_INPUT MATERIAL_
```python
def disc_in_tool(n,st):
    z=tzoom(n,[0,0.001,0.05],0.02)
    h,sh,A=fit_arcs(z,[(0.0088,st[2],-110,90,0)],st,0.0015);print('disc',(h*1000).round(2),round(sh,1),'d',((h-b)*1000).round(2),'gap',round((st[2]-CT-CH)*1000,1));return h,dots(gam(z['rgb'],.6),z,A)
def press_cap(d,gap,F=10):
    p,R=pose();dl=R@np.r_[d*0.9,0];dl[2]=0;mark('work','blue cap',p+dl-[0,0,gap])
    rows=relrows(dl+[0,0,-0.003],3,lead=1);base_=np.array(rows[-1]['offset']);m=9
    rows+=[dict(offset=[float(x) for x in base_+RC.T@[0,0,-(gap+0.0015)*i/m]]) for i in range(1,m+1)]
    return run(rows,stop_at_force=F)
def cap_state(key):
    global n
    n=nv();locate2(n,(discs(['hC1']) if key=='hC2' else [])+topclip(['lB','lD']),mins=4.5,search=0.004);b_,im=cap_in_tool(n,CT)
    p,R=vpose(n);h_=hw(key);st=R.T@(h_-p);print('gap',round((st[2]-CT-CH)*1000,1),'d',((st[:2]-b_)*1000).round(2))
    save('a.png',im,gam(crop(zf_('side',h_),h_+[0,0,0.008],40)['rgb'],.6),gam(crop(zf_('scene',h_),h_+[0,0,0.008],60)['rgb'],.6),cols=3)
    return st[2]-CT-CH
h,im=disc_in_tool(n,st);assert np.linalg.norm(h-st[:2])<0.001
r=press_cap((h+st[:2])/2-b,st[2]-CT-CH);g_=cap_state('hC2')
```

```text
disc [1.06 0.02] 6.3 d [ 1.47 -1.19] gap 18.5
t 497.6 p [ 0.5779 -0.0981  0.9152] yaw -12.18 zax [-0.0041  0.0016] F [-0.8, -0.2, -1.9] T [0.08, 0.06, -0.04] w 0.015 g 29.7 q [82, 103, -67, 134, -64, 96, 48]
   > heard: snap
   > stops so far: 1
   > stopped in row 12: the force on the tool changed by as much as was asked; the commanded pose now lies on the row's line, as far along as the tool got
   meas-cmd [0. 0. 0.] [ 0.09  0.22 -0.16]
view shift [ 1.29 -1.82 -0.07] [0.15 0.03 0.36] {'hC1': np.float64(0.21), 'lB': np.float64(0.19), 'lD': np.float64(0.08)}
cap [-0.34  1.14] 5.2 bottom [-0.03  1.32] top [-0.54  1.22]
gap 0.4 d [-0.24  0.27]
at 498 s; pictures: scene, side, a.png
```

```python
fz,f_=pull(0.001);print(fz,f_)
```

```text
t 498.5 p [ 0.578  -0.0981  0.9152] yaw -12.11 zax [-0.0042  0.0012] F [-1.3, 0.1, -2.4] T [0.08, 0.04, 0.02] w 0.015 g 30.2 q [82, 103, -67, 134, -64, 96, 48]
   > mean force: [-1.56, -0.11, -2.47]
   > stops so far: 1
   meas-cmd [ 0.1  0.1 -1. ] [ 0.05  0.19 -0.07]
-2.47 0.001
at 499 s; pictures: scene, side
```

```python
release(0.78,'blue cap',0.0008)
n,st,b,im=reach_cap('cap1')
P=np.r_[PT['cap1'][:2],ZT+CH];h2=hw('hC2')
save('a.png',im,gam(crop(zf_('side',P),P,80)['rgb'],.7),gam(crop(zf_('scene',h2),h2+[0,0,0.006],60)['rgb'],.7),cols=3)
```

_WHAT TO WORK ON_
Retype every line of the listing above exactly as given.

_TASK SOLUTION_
```python
def disc_in_tool(n,st):
    z=tzoom(n,[0,0.001,0.05],0.02)
    h,sh,A=fit_arcs(z,[(0.0088,st[2],-110,90,0)],st,0.0015);print('disc',(h*1000).round(2),round(sh,1),'d',((h-b)*1000).round(2),'gap',round((st[2]-CT-CH)*1000,1));return h,dots(gam(z['rgb'],.6),z,A)
def press_cap(d,gap,F=10):
    p,R=pose();dl=R@np.r_[d*0.9,0];dl[2]=0;mark('work','blue cap',p+dl-[0,0,gap])
    rows=relrows(dl+[0,0,-0.003],3,lead=1);base_=np.array(rows[-1]['offset']);m=9
    rows+=[dict(offset=[float(x) for x in base_+RC.T@[0,0,-(gap+0.0015)*i/m]]) for i in range(1,m+1)]
    return run(rows,stop_at_force=F)
def cap_state(key):
    global n
    n=nv();locate2(n,(discs(['hC1']) if key=='hC2' else [])+topclip(['lB','lD']),mins=4.5,search=0.004);b_,im=cap_in_tool(n,CT)
    p,R=vpose(n);h_=hw(key);st=R.T@(h_-p);print('gap',round((st[2]-CT-CH)*1000,1),'d',((st[:2]-b_)*1000).round(2))
    save('a.png',im,gam(crop(zf_('side',h_),h_+[0,0,0.008],40)['rgb'],.6),gam(crop(zf_('scene',h_),h_+[0,0,0.008],60)['rgb'],.6),cols=3)
    return st[2]-CT-CH
h,im=disc_in_tool(n,st);assert np.linalg.norm(h-st[:2])<0.001
r=press_cap((h+st[:2])/2-b,st[2]-CT-CH);g_=cap_state('hC2')
```

```text
disc [1.06 0.02] 6.3 d [ 1.47 -1.19] gap 18.5
t 497.6 p [ 0.5779 -0.0981  0.9152] yaw -12.18 zax [-0.0041  0.0016] F [-0.8, -0.2, -1.9] T [0.08, 0.06, -0.04] w 0.015 g 29.7 q [82, 103, -67, 134, -64, 96, 48]
   > heard: snap
   > stops so far: 1
   > stopped in row 12: the force on the tool changed by as much as was asked; the commanded pose now lies on the row's line, as far along as the tool got
   meas-cmd [0. 0. 0.] [ 0.09  0.22 -0.16]
view shift [ 1.29 -1.82 -0.07] [0.15 0.03 0.36] {'hC1': np.float64(0.21), 'lB': np.float64(0.19), 'lD': np.float64(0.08)}
cap [-0.34  1.14] 5.2 bottom [-0.03  1.32] top [-0.54  1.22]
gap 0.4 d [-0.24  0.27]
at 498 s; pictures: scene, side, a.png
```

```python
fz,f_=pull(0.001);print(fz,f_)
```

```text
t 498.5 p [ 0.578  -0.0981  0.9152] yaw -12.11 zax [-0.0042  0.0012] F [-1.3, 0.1, -2.4] T [0.08, 0.04, 0.02] w 0.015 g 30.2 q [82, 103, -67, 134, -64, 96, 48]
   > mean force: [-1.56, -0.11, -2.47]
   > stops so far: 1
   meas-cmd [ 0.1  0.1 -1. ] [ 0.05  0.19 -0.07]
-2.47 0.001
at 499 s; pictures: scene, side
```

```python
release(0.78,'blue cap',0.0008)
n,st,b,im=reach_cap('cap1')
P=np.r_[PT['cap1'][:2],ZT+CH];h2=hw('hC2')
save('a.png',im,gam(crop(zf_('side',P),P,80)['rgb'],.7),gam(crop(zf_('scene',h2),h2+[0,0,0.006],60)['rgb'],.7),cols=3)
```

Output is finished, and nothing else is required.